Hartford police have responded to more than 80 shootings this year.
That number is far more than at this point last year.
On Thursday night, Hartford leaders met with community members to try and figure out ways to stop the violence. Everyone agrees there is no easy fix.
Community leaders hope places like the Arroyo Rec Center will play a role in decreasing violence.
The hours at the center have been extended throughout the summer until much later in the evening.
The folks who spoke at the meeting say everyone needs to pitch in if people are really serious about curbing this spike in violence.
Maria Feliciano is used to the violence and that’s what makes her so angry.
“It’s crazy and something’s got to give something’s got to change,” said Feliciano.
Feliciano understands the heartache gun violence has wreaked on her hometown.
Earlier this month, her close friend Miguel Perez was murdered on Hamilton Street, which brought back painful memories of when her brother Marvin was killed when she was just a teenager.
“You lose all control of your life and your thoughts you don’t even know who you are anymore,” Feliciano said.
Feliciano’s pain has inspired her to speak at the community forum on the escalating violence.
She wants the city to focus more on offering mental services to kids directly or indirectly impacted by violence.
Advocate Michelle Chase agrees these shootings are scarring young people.
“These children are re-traumatized each time they walk to school past these memorials it reminds them someone lost their life there,” said Chase from Hartford Systems of Care Collaborative.

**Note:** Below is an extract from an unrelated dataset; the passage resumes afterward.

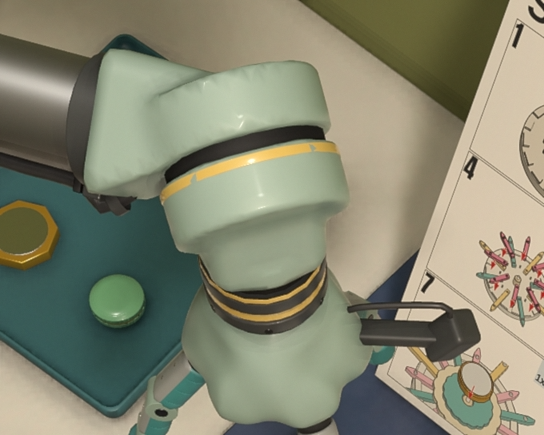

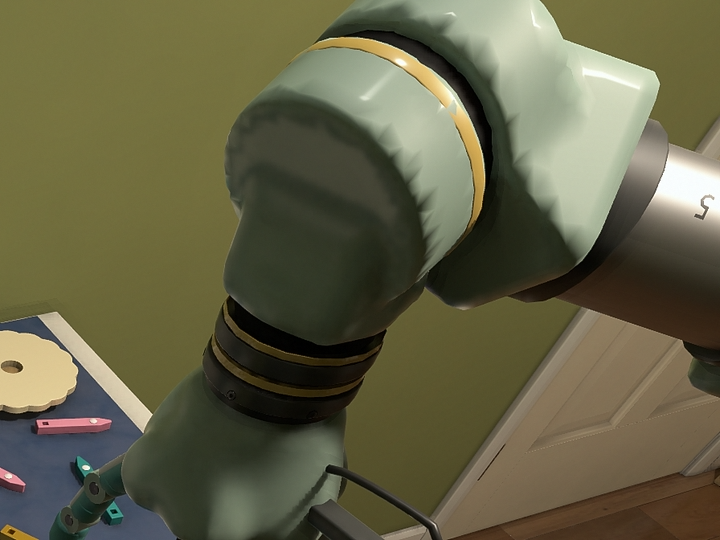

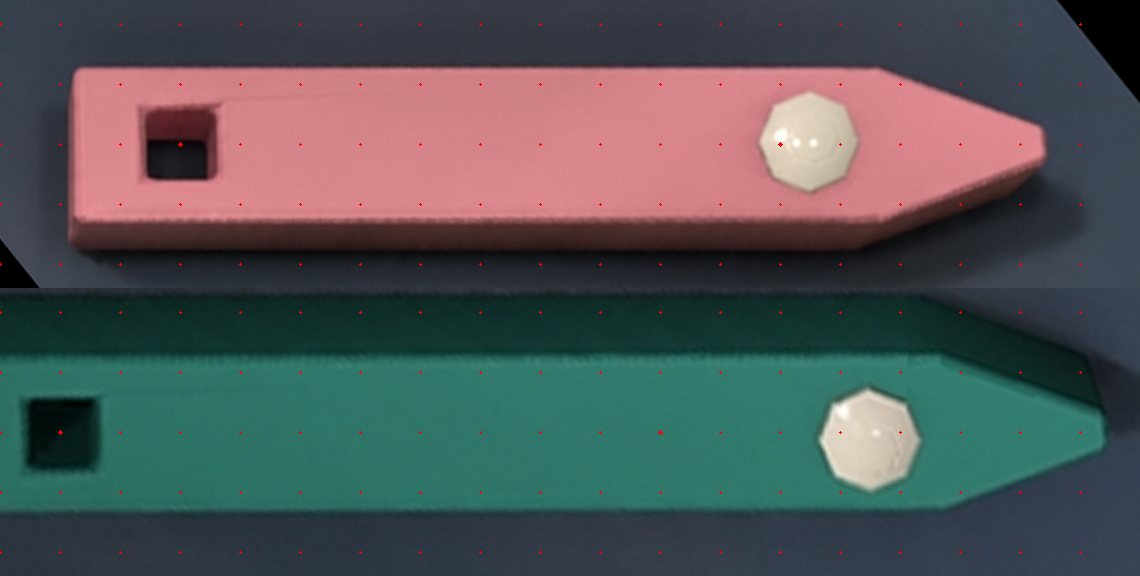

Mayor Luke Bronin understands the concern and says the city is trying to protect kids and make the streets safer by keeping Hartford rec centers open later this summer and increasing police patrols.
But, the true cause of the violence epidemic is tied to two other huge issues.
“I think we need to continue to advocate for some big changes at the national and state level to address the problem of having too many guns out there and number two, an opioid epidemic that needs to be treated like a public health crisis,” said Bronin.
Feliciano understands big changes can’t happen overnight, but she does believe meetings like this can help start the process of creating a more peaceful Hartford, so fewer kids will know the pain she lives with.
“I don’t give up hope cause I’m still here but it does take a community,” Feliciano said.
The quadruple shooting was less than a half a mile from where the forum was held.
Police are still looking for the shooter. One of the victims is in critical condition.